Y la recuerdo intolerable ante las
indisciplinas. Y acuden a mi mente las veces que las acostumbradas peleas entre
alumnos durante el recreo, tuvieron un fin paralizante, sencillamente ante una
señal de alerta anunciando su presencia.
No
eran épocas todavía para prescindir de los reglazos. Pero en ella ese castigo
se complementaba siempre con otro: la obligación de permanecer en el aula a la
hora del retiro. Y sólo ella y el castigado eran testigos de lo que entonces
sucedía.
Me
parece estar mirándola aquel día en el aula, donde la algarabía era fantástica.
Se levantó lentamente de su silla y penetró hasta el centro del pasillo que
dividía en dos el grupo. En su mano derecha, la fatídica regla. El silencio,
sepulcral. Todas las miradas se concentraban en ella, la seguían y trataban de
descifrar lo que se avecinaba. Su taconeo sobre el piso de madera, semejaba un
toque anunciando tragedia.
Cuando se detuvo a mi lado, sólo un veloz
reflejo pudo librarme del impacto. Como un relámpago, un coro de voces proclamó
mi inocencia y detuvo el embiste. Ella, turbada, regresó a su asiento y junto a
mi sólo quedó la regla, partida en dos, y una visible marca grabada en el
espaldar de mi pupitre. Lloré de impotencia y de vergüenza. Ese día pensé que
ella era mala y todos la acusaron de injusta. Y más lo creí así cuando, pese a
mi probada ausencia de culpa, me aplicó también el castigo de quedarme en el
aula mientras los demás se marchaban. Sólo entonces-sin testigos- comprendí y
guardo con especial emoción y cariño, el secreto del segundo castigo, cuando
sus lágrimas, en lugar de sus palabras, enmendaron la injusticia. Esa vez
aprendí que uno puede llorar no sólo ante una ofensa…
Pero
lo que con más tristeza recuerdo es aquel aciago día en que otra maestra
apareció sentada sobre la silla del aula. No había venido en una “caballa”, ni llegó antes que los alumnos, ni
traía sombrilla grande, tal vez porque dentro del auto no la necesitaba. Si no
menciono su nombre, es porque en realidad no lo recuerdo…
Nunca
más volví a ver a la maestra que yo quería. Tampoco he sabido nada sobre ella.

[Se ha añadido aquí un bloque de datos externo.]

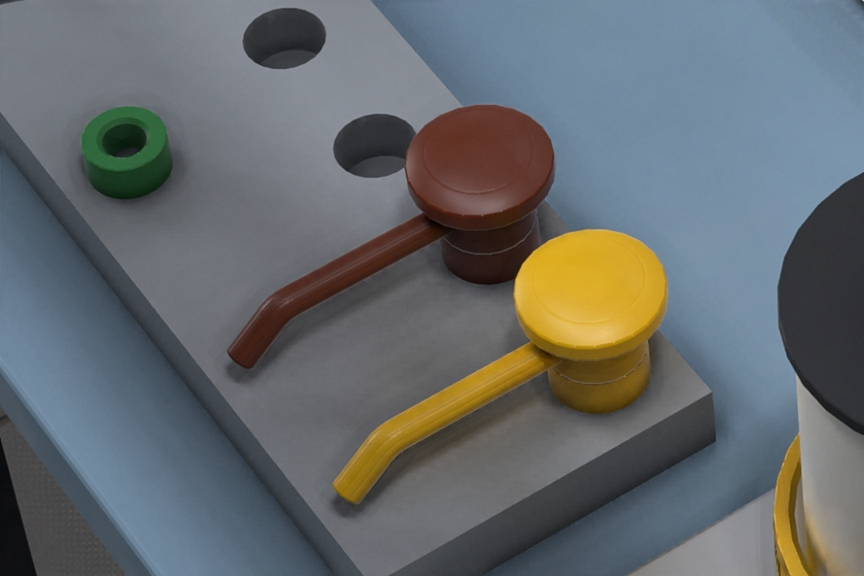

Pero confieso que siempre, al pasar por el lugar donde existiera aquella
humilde escuelita rural o cuando estoy entre niños y educadores, viene a mi
mente, ligada a un profundo cariño y respeto, una imagen imborrable y
resistente a la acción corrosiva del tiempo: la de Antolina, mi querida maestra
de segundo grado.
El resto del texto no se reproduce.